Friday, 27 July 2018

Thomas Hardy's Wessex: Lulworth Cove


Finally, on my third trip to Thomas Hardy's Wessex, I got to see Lulworth Cove. 

After setting our tents up on a campsite at Wool, we managed to catch the last bus (at teatime) to Lulworth Cove.  We were obviously not disappointed by what we found there:


Lulworth Cove was important to visit for me, because of its Thomas Hardy significance:  being the place where Sergeant Troy disappears and is feared to have drowned in 'Far from the Madding Crowd'; and where Cytherea and Owen Graye visit on a paddle steamer trip from Budmouth (Weymouth) in 'Desperate Remedies'.

In 'The Hardy Way', Margaret Marande (2015: 36) reveals that Hardy and his sister Mary visited Lulworth Cove on a paddle steamer from Weymouth in 1868 and that such excursions continued until 1955.

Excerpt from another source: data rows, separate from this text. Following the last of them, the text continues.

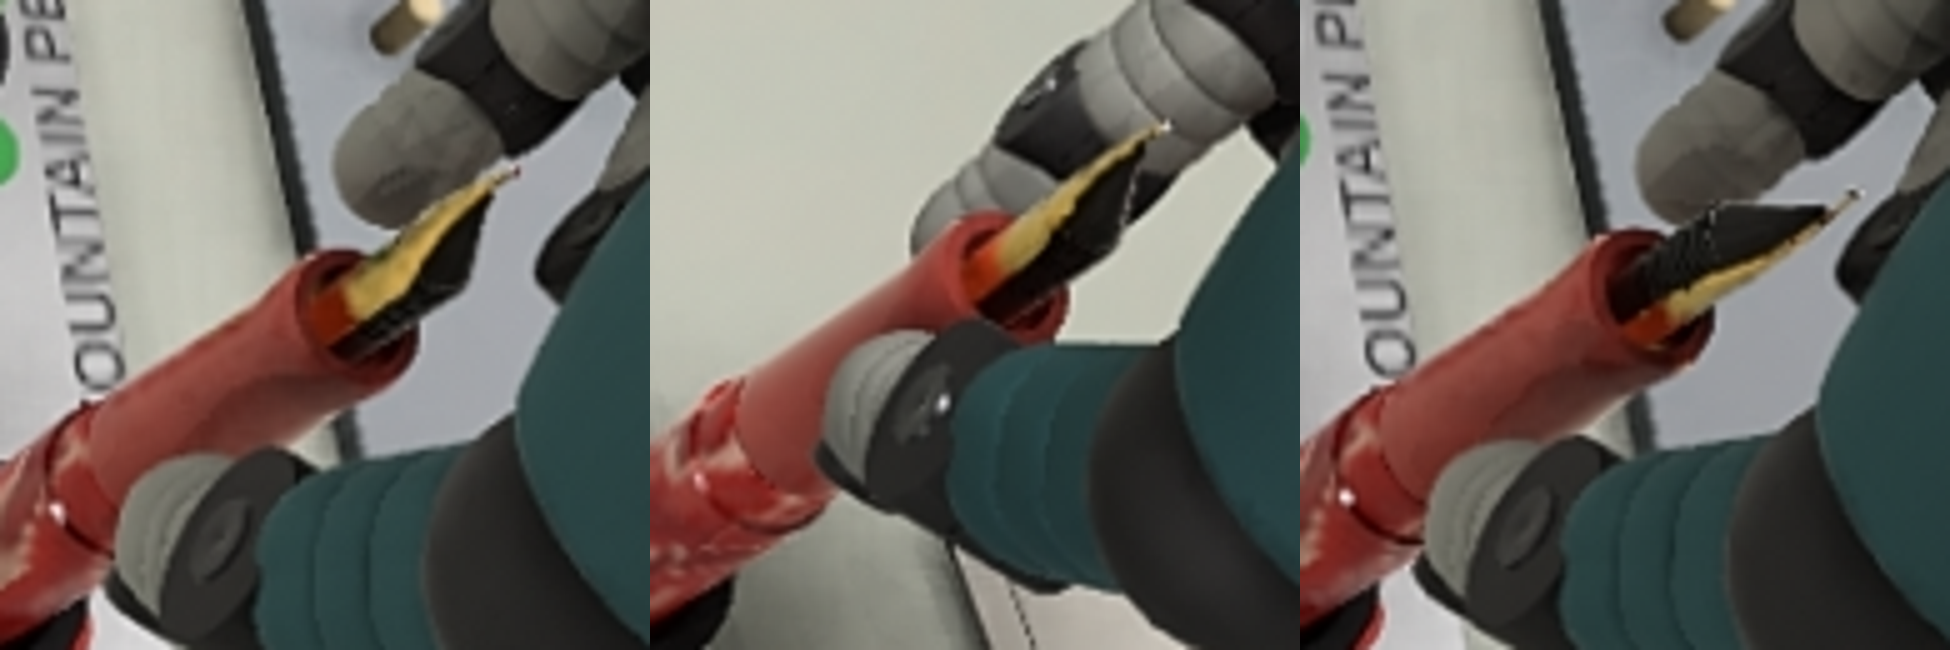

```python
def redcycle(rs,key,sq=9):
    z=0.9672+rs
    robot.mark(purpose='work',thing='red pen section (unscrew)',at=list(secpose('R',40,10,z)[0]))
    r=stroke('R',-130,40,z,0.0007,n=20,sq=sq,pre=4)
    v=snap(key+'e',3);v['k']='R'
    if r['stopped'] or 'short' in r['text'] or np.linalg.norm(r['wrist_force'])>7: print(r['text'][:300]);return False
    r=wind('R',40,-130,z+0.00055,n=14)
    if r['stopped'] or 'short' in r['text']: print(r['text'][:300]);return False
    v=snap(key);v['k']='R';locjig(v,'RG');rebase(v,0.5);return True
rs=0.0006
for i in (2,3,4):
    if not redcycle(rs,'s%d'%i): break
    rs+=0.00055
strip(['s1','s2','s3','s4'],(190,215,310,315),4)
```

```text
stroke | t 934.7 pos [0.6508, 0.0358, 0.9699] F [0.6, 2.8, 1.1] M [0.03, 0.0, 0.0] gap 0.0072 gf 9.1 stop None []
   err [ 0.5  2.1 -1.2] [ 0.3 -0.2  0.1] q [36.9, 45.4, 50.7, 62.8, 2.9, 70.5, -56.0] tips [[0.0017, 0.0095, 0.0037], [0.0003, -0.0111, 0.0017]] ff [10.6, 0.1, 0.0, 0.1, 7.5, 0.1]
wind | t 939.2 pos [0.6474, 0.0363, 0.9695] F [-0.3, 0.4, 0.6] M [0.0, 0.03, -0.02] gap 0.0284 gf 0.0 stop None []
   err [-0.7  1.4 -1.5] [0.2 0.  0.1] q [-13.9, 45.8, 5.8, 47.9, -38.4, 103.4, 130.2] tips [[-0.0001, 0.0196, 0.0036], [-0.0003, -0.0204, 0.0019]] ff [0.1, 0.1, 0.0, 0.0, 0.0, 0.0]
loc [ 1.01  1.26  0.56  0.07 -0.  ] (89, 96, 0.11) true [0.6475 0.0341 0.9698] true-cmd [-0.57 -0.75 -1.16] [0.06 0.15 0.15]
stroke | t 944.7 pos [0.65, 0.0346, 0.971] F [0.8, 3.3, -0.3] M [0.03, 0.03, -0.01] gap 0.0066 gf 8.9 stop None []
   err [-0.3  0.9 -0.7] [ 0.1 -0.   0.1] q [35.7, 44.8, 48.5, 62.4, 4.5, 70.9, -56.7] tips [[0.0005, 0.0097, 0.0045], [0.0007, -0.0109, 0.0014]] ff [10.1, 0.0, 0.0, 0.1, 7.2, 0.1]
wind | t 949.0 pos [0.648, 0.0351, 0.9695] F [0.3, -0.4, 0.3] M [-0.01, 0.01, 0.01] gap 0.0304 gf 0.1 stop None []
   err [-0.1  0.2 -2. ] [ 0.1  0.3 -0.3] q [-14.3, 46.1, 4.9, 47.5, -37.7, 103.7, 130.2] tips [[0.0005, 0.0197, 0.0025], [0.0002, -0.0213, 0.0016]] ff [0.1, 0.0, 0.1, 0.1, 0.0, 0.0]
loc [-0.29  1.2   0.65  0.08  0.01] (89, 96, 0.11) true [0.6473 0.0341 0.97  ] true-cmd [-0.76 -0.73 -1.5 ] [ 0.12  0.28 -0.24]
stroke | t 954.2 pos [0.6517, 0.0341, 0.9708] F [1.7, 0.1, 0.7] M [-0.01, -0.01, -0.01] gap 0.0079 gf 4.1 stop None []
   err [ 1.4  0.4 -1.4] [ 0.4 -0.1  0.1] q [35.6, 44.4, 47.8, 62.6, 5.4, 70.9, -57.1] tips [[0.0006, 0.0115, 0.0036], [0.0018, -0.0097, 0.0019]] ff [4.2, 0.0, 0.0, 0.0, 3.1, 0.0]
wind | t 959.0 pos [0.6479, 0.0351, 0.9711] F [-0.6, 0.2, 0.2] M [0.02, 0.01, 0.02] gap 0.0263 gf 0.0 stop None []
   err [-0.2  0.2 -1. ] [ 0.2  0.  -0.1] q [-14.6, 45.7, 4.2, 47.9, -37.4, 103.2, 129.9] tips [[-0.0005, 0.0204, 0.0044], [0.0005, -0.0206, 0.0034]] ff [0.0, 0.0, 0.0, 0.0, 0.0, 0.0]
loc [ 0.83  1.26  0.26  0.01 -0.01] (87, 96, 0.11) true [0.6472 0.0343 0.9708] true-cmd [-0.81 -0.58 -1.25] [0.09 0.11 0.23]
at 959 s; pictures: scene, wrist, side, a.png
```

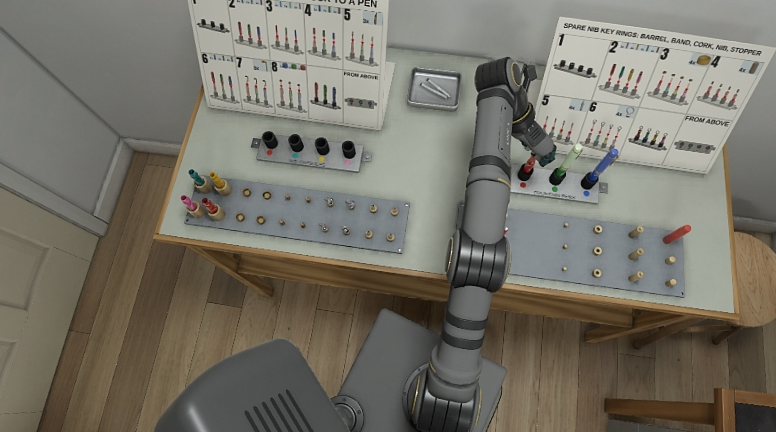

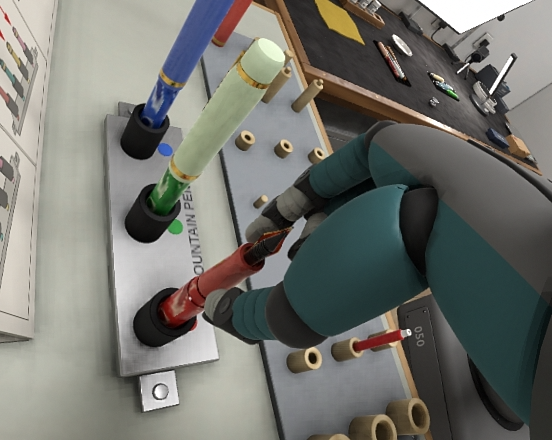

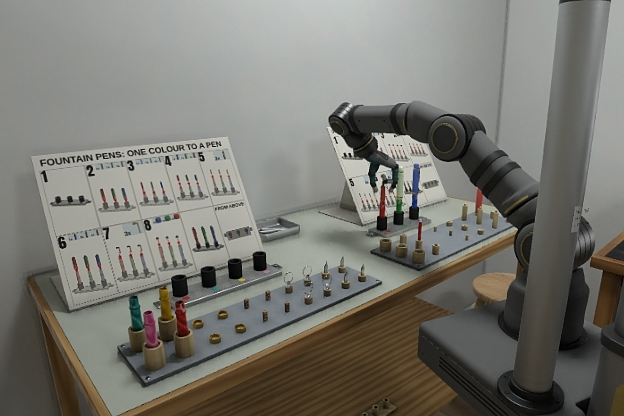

It's a real pity that the Weymouth-Lulworth Cove paddle steamer excursions stopped, but I can almost imagine them in the shot below:


We got our best views of Lulworth Cove during the long, steep ascent towards Durdle Door:


Margaret Marande (2015: 36) also reveals that Lulworth Cove is the setting for one of Hardy's best short stories, 'The Distracted Preacher' in 'Wessex Tales', as it is a "landing point for contraband where Lizzy Newberry and the reluctant young Methodist minister, Stockdale help the smugglers land tubs of brandy".